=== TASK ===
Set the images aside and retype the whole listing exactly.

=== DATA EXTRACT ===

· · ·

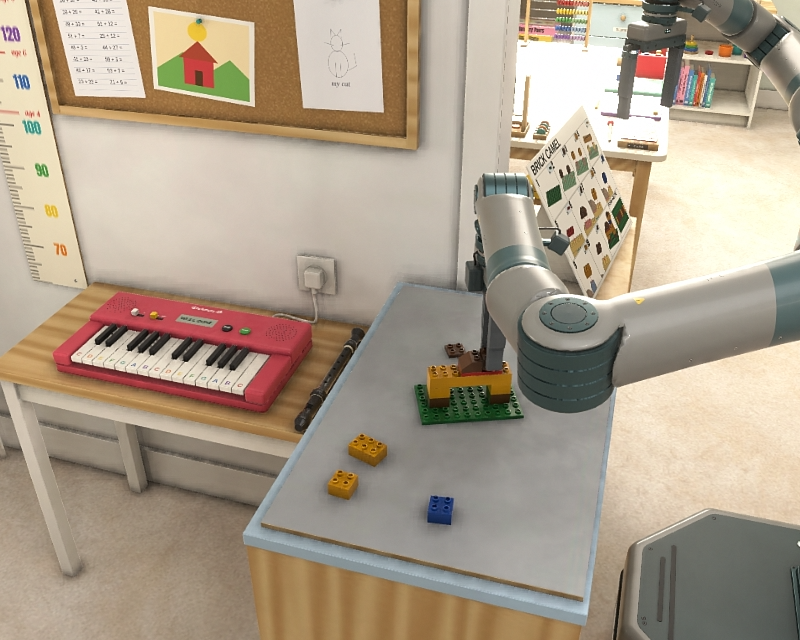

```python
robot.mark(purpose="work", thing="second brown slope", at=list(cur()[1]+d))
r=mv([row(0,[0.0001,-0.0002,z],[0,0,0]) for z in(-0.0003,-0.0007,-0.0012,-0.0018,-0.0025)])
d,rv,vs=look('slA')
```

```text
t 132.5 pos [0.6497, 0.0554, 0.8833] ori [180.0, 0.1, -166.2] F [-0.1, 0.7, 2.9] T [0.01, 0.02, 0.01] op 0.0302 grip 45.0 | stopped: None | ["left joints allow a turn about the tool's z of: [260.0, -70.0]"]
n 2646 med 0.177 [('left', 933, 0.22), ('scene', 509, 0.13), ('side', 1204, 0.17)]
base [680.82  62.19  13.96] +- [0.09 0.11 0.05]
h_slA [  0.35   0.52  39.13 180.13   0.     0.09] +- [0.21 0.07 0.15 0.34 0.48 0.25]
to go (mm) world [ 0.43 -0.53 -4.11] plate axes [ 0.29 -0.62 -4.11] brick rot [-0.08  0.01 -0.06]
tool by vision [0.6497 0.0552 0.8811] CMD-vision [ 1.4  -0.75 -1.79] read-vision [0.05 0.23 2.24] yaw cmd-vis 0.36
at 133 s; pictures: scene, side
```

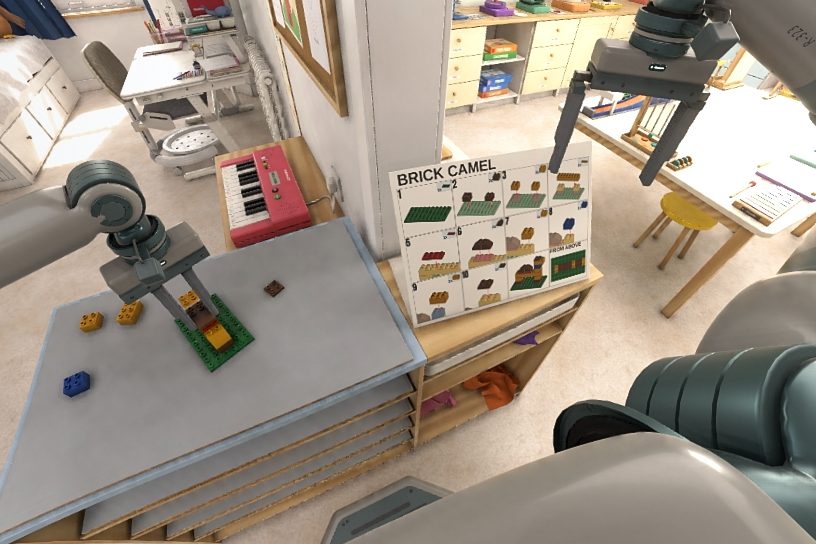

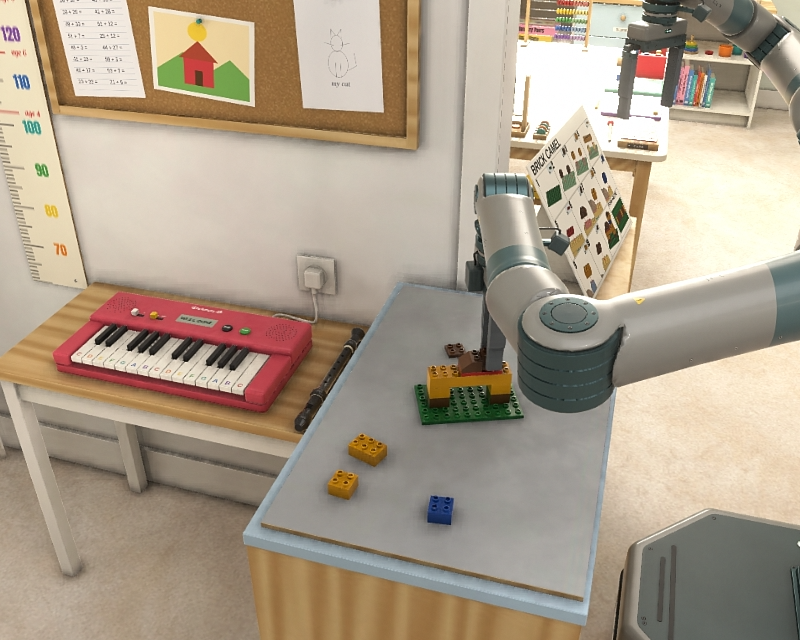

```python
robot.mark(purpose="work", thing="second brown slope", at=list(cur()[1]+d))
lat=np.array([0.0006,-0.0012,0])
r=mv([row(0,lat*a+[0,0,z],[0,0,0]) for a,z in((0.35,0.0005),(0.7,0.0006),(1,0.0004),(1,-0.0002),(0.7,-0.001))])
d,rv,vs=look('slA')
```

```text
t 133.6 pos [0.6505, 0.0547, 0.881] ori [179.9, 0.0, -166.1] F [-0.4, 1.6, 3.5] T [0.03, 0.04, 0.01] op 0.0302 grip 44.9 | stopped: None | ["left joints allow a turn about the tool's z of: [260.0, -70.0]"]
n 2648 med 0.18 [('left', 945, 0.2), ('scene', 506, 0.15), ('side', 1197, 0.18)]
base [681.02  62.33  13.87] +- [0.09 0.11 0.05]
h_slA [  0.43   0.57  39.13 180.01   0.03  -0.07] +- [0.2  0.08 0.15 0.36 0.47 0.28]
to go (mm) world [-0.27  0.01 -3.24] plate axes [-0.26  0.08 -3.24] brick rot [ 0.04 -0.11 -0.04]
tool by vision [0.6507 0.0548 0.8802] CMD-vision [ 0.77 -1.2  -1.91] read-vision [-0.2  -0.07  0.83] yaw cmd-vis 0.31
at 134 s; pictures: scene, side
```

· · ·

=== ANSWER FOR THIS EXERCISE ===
```python
robot.mark(purpose="work", thing="second brown slope", at=list(cur()[1]+d))
r=mv([row(0,[0.0001,-0.0002,z],[0,0,0]) for z in(-0.0003,-0.0007,-0.0012,-0.0018,-0.0025)])
d,rv,vs=look('slA')
```

```text
t 132.5 pos [0.6497, 0.0554, 0.8833] ori [180.0, 0.1, -166.2] F [-0.1, 0.7, 2.9] T [0.01, 0.02, 0.01] op 0.0302 grip 45.0 | stopped: None | ["left joints allow a turn about the tool's z of: [260.0, -70.0]"]
n 2646 med 0.177 [('left', 933, 0.22), ('scene', 509, 0.13), ('side', 1204, 0.17)]
base [680.82  62.19  13.96] +- [0.09 0.11 0.05]
h_slA [  0.35   0.52  39.13 180.13   0.     0.09] +- [0.21 0.07 0.15 0.34 0.48 0.25]
to go (mm) world [ 0.43 -0.53 -4.11] plate axes [ 0.29 -0.62 -4.11] brick rot [-0.08  0.01 -0.06]
tool by vision [0.6497 0.0552 0.8811] CMD-vision [ 1.4  -0.75 -1.79] read-vision [0.05 0.23 2.24] yaw cmd-vis 0.36
at 133 s; pictures: scene, side
```



```python
robot.mark(purpose="work", thing="second brown slope", at=list(cur()[1]+d))
lat=np.array([0.0006,-0.0012,0])
r=mv([row(0,lat*a+[0,0,z],[0,0,0]) for a,z in((0.35,0.0005),(0.7,0.0006),(1,0.0004),(1,-0.0002),(0.7,-0.001))])
d,rv,vs=look('slA')
```

```text
t 133.6 pos [0.6505, 0.0547, 0.881] ori [179.9, 0.0, -166.1] F [-0.4, 1.6, 3.5] T [0.03, 0.04, 0.01] op 0.0302 grip 44.9 | stopped: None | ["left joints allow a turn about the tool's z of: [260.0, -70.0]"]
n 2648 med 0.18 [('left', 945, 0.2), ('scene', 506, 0.15), ('side', 1197, 0.18)]
base [681.02  62.33  13.87] +- [0.09 0.11 0.05]
h_slA [  0.43   0.57  39.13 180.01   0.03  -0.07] +- [0.2  0.08 0.15 0.36 0.47 0.28]
to go (mm) world [-0.27  0.01 -3.24] plate axes [-0.26  0.08 -3.24] brick rot [ 0.04 -0.11 -0.04]
tool by vision [0.6507 0.0548 0.8802] CMD-vision [ 0.77 -1.2  -1.91] read-vision [-0.2  -0.07  0.83] yaw cmd-vis 0.31
at 134 s; pictures: scene, side
```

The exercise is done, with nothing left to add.